Court Description: ORDER AND REPORT AND RECOMMENDATIONS - IT IS THEREFORE RECOMMENDED THAT: The complaint be DISMISSED with prejudice pursuant to 28 U.S.C. §§ 1915(e)(2)(B) and 1915A(b)(1), with the exception of plaintiffs Eighth Amendment claims against de fendants Dunlap, Fri, Reiner, Kaut, Esham, and Cool.

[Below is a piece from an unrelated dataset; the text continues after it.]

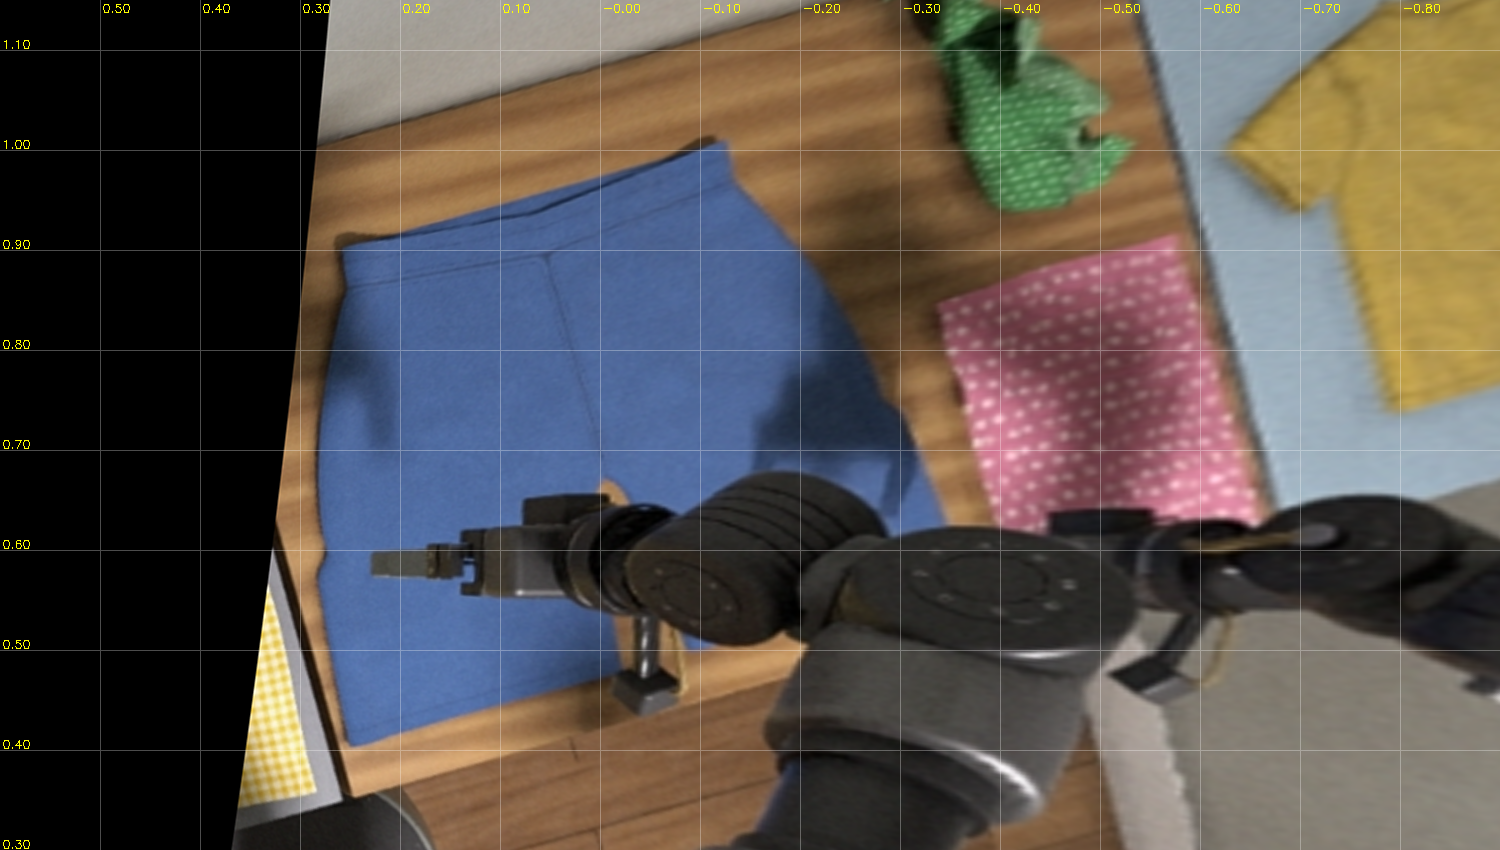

IT IS THEREFORE ORDERED THAT: 1. The United States Marshal shall serve a copy of the complaint, summons, the Order granting plaintiff in forma pauperis status, and this Order and Report and Recomme ndation upon defendants Dunlap, Fri, Reiner, Kaut, Esham, and Cool as directed by plaintiff, with costs of service to be advanced by the United States. 2. Plaintiff shall serve upon defendants or, if appearance has been entered by counsel, upon defe ndants attorney, a copy of every further pleading or other document submitted for consideration by the Court. 3. Plaintiff shall inform the Court promptly of any changes in his address which may occur during the pendency of this lawsuit ( Objections to R&R due by 7/5/2018). Signed by Magistrate Judge Stephanie K. Bowman on 06/20/2018. (bjc)(This document has been sent by regular mail to the party(ies) listed in the NEF that did not receive electronic notification.)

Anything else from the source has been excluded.